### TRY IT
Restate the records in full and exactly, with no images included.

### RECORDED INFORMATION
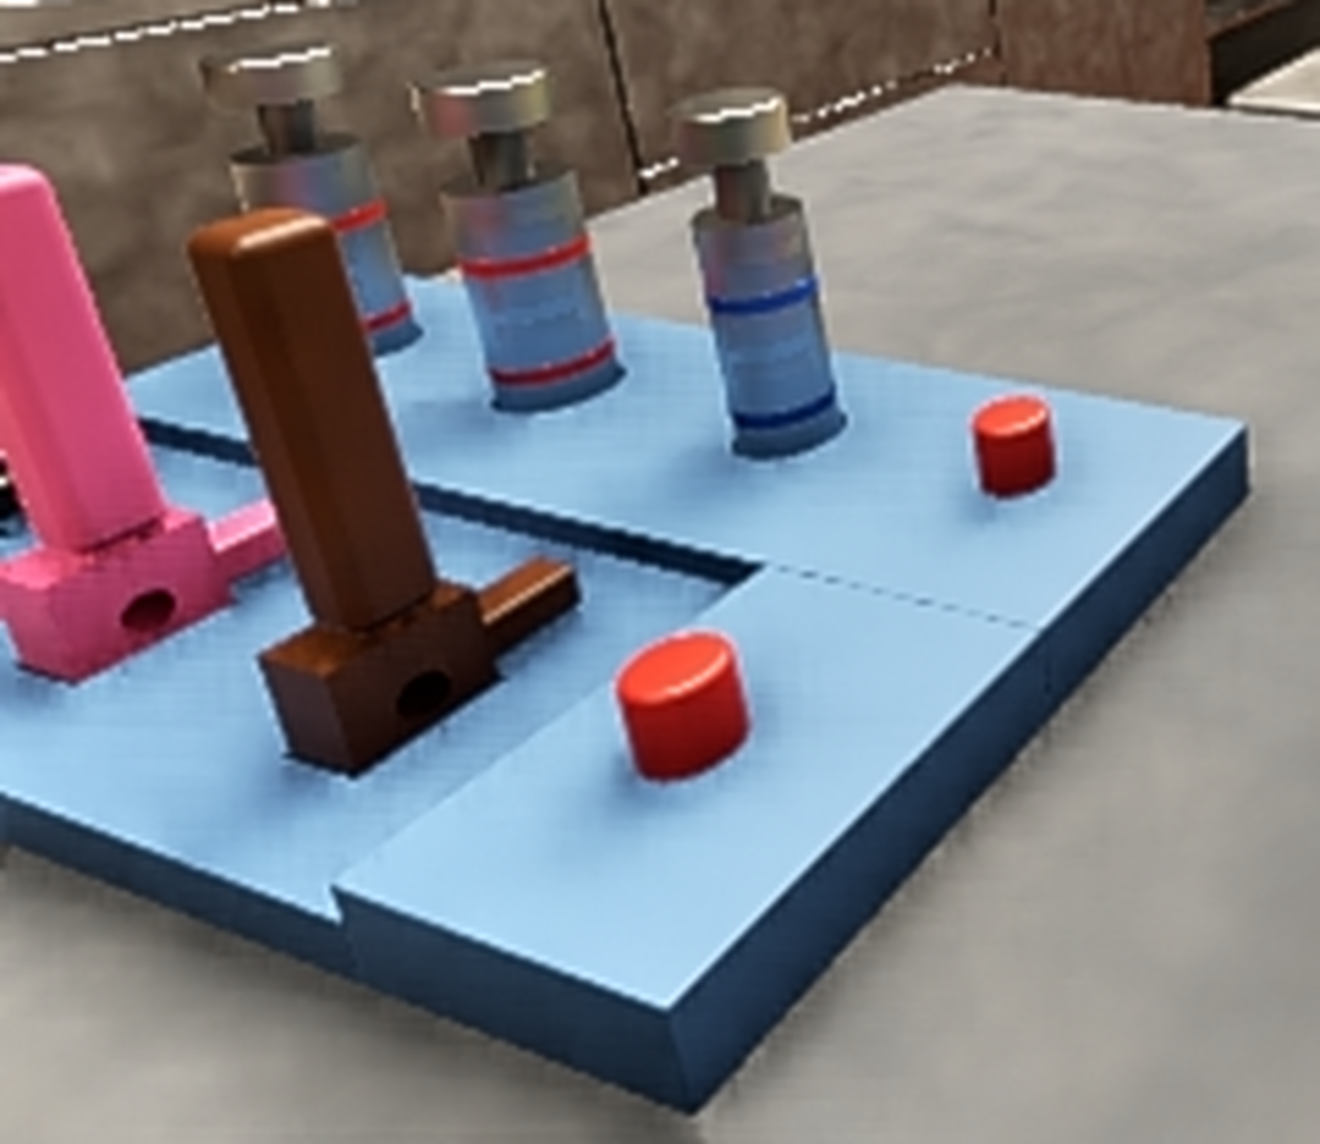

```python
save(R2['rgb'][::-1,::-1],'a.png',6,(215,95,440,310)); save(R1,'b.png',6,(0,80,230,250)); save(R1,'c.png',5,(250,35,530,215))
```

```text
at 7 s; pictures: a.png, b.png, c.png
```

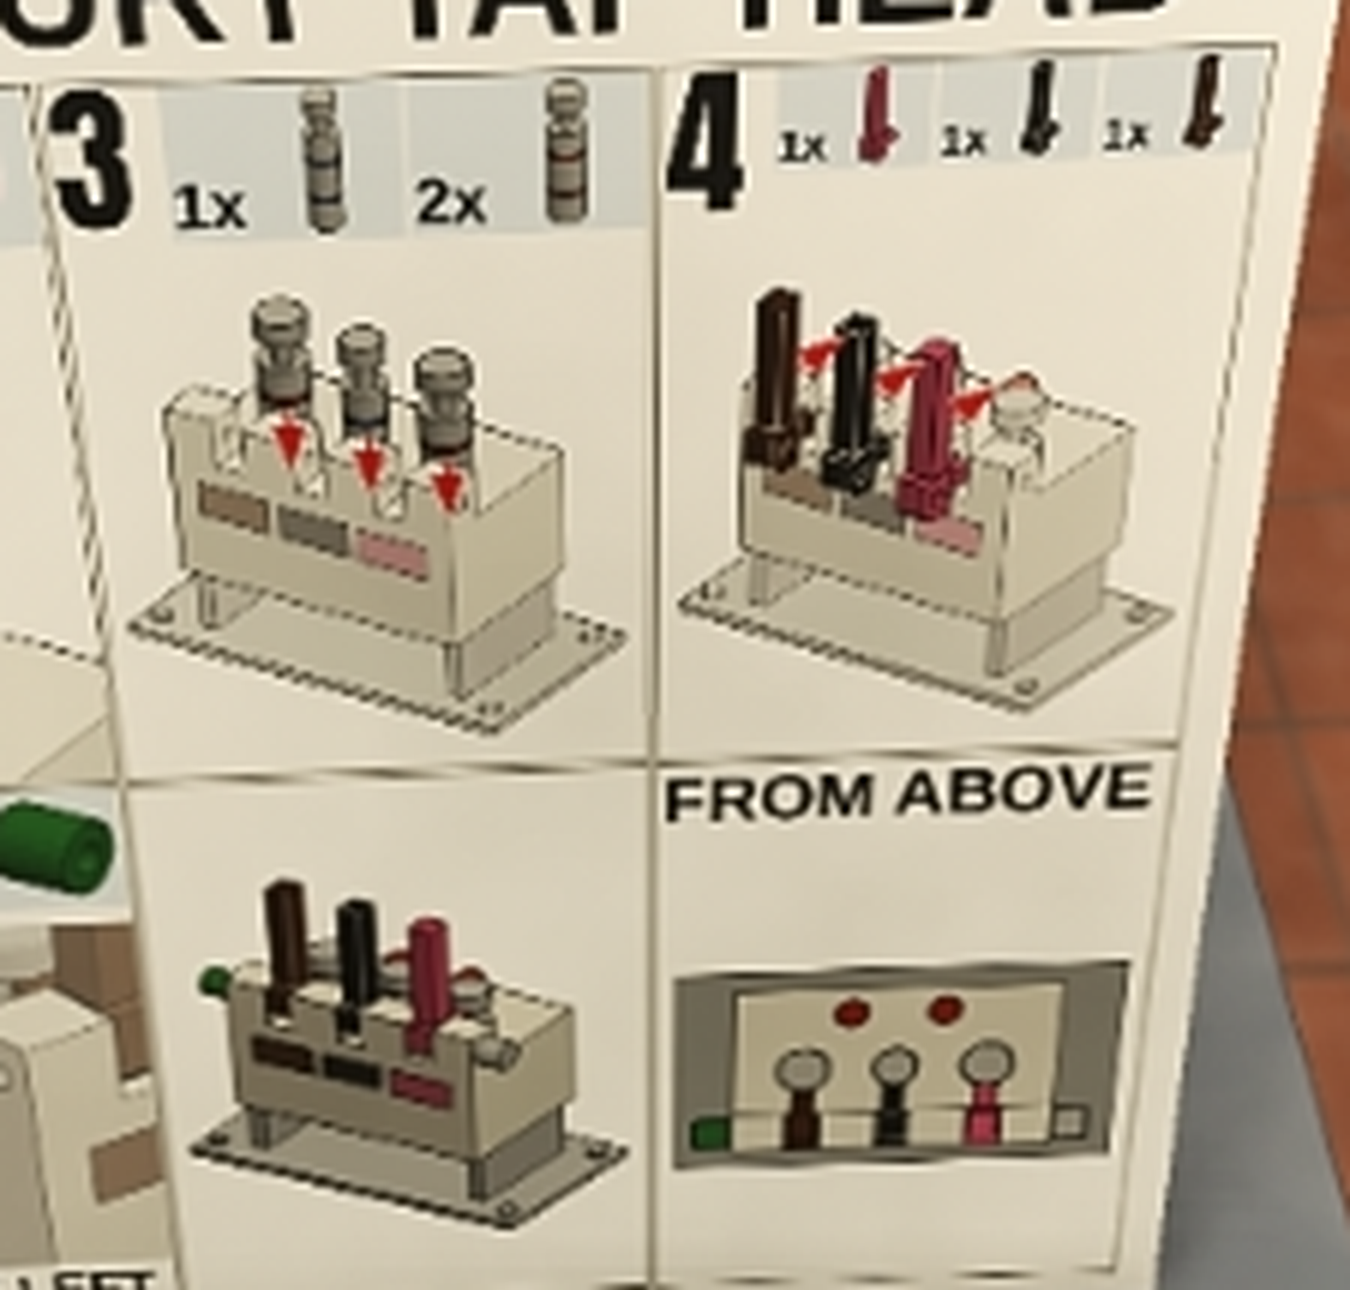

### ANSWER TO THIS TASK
```python
save(R2['rgb'][::-1,::-1],'a.png',6,(215,95,440,310)); save(R1,'b.png',6,(0,80,230,250)); save(R1,'c.png',5,(250,35,530,215))
```

```text
at 7 s; pictures: a.png, b.png, c.png
```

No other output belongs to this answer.